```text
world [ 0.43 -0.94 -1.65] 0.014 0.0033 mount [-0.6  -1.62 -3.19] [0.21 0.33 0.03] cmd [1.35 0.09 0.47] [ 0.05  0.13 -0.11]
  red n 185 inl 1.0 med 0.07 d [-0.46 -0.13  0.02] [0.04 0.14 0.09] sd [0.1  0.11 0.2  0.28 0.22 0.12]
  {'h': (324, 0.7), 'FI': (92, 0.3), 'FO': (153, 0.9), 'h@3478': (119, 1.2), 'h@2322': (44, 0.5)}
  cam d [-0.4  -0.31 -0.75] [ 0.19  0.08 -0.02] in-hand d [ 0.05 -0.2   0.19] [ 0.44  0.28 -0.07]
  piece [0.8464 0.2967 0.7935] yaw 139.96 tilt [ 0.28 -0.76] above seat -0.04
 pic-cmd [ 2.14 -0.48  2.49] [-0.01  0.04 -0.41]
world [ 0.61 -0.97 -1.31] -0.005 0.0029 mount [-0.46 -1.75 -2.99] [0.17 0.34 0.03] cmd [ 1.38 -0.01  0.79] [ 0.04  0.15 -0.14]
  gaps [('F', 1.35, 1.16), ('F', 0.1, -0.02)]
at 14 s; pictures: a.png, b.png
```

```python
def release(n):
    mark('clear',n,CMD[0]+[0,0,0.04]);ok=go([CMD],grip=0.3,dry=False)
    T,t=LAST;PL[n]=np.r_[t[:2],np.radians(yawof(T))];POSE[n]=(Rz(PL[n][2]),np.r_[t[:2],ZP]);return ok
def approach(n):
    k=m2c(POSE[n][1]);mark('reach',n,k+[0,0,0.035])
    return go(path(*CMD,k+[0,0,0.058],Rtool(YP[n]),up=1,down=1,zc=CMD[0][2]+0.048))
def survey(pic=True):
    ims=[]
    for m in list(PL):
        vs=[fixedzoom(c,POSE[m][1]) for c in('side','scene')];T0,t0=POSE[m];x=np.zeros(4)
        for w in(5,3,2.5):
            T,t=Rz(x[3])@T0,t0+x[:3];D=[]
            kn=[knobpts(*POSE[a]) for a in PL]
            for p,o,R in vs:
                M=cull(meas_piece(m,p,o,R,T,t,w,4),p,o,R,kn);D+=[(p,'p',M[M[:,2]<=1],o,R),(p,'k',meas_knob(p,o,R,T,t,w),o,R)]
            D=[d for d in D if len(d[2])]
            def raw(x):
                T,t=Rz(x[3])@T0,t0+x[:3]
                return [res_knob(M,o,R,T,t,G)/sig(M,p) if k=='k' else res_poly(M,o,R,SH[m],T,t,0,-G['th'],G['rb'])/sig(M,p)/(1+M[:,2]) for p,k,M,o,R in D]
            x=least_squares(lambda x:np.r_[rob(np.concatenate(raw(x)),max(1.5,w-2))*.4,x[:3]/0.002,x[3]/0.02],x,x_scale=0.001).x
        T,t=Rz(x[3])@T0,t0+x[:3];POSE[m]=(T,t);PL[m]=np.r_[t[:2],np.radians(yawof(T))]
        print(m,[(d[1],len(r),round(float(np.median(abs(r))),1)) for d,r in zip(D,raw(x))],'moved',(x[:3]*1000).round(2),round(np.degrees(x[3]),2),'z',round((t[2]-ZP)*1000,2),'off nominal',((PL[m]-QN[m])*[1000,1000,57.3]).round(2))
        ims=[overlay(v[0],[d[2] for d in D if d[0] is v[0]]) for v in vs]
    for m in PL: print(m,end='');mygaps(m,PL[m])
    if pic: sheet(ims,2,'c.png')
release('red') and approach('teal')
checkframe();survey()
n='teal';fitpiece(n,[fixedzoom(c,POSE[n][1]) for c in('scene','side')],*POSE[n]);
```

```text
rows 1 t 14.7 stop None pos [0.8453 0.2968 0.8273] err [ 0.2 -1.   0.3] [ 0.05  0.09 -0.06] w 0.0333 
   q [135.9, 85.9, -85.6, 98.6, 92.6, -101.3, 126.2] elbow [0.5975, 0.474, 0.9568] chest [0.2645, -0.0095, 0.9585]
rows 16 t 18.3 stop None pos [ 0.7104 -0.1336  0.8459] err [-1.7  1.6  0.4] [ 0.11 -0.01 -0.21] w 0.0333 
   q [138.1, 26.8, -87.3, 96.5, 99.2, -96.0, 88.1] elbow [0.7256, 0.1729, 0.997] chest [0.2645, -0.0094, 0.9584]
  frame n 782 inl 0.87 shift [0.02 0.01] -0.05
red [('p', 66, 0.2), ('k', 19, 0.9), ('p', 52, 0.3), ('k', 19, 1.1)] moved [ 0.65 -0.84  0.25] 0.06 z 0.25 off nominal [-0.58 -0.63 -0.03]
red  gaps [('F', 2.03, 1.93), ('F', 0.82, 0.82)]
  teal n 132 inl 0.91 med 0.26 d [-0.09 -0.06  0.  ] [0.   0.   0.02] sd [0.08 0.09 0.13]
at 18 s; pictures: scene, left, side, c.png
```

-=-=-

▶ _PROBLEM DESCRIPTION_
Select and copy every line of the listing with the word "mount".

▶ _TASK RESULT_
world [ 0.43 -0.94 -1.65] 0.014 0.0033 mount [-0.6  -1.62 -3.19] [0.21 0.33 0.03] cmd [1.35 0.09 0.47] [ 0.05  0.13 -0.11]
world [ 0.61 -0.97 -1.31] -0.005 0.0029 mount [-0.46 -1.75 -2.99] [0.17 0.34 0.03] cmd [ 1.38 -0.01  0.79] [ 0.04  0.15 -0.14]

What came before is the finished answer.